Moon miro a su madre quien se estaba tratando de reír de manera disimulada y alzó una ceja. —Mamá, ¿lo estabas molestando?

—No, está bien. Ella no me estaba molestando. —Gladion se levantó de la silla agradecido por la charla–. Me temo que tengo que irme.

—¿De veras? —preguntó la azabache.

Él asintió.

—Moon, ¿Por qué no lo vas a dejar a la puerta? Yo limpiare todo aquí.

—Gracias, mamá. —Ella lo tomo de la mano—. Ven, vamos —Una vez que llegaron a la puerta, ella lo besó en la mejilla—. ¿Vas a volver esta noche?

—No lo creo, tengo bastante que hacer.

—No te preocupes, entiendo –dijo mientras se quitaba el cabello de encima y lo ponía detrás de su oreja—. Lamento que mi madre te haya estado fastidiando.
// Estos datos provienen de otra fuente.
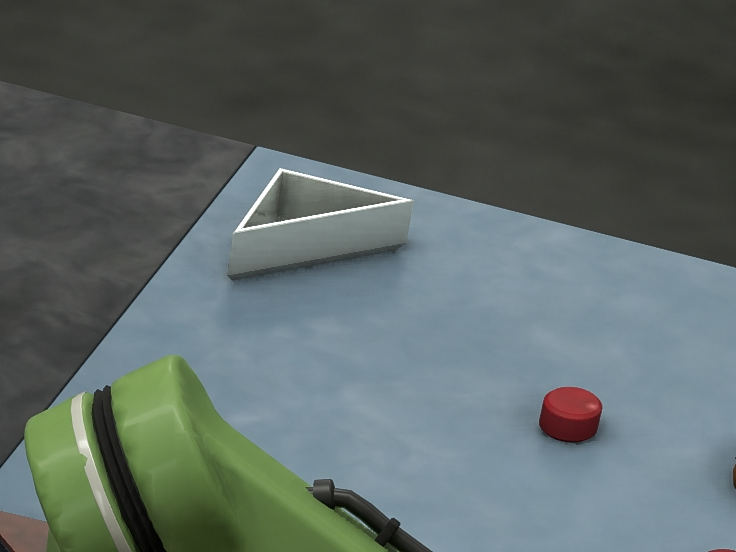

Gladion sonrió. —No, no es así. Ella no me estaba molestando.

—¿Qué te dijo?

—Quería saber si todo estaba en orden.

Cuando él estuvo a punto de irse, Moon lo tomó del brazo. —Gracias, por todo.

El rucio se dio vuelta y alzó una ceja. —¿Gracias? No tienes que agradecerme nada.

—Lo sé, pero igual.

—¿Algo más?

—No, no creo —contestó Moon mientras cruzaba sus brazos—. Bueno, ya sabes —Un leve rubor se comenzó a notar en su cara—. Lo que te dije anoche.

Gladion sonrió. —¿Sabes qué?

La chica solo alzó una ceja.

—Yo también te amo. —Gladion la besó en los labios antes de irse.

Moon sentía como el viento corría sobre ella y notaba que en cierto lugar se sentía mas frio que en otras partes. Sin darse cuenta, la chica puso su mano en sus labios y sonrió.

Después de todo esas eran las palabras que ella ansiaba tanto oír.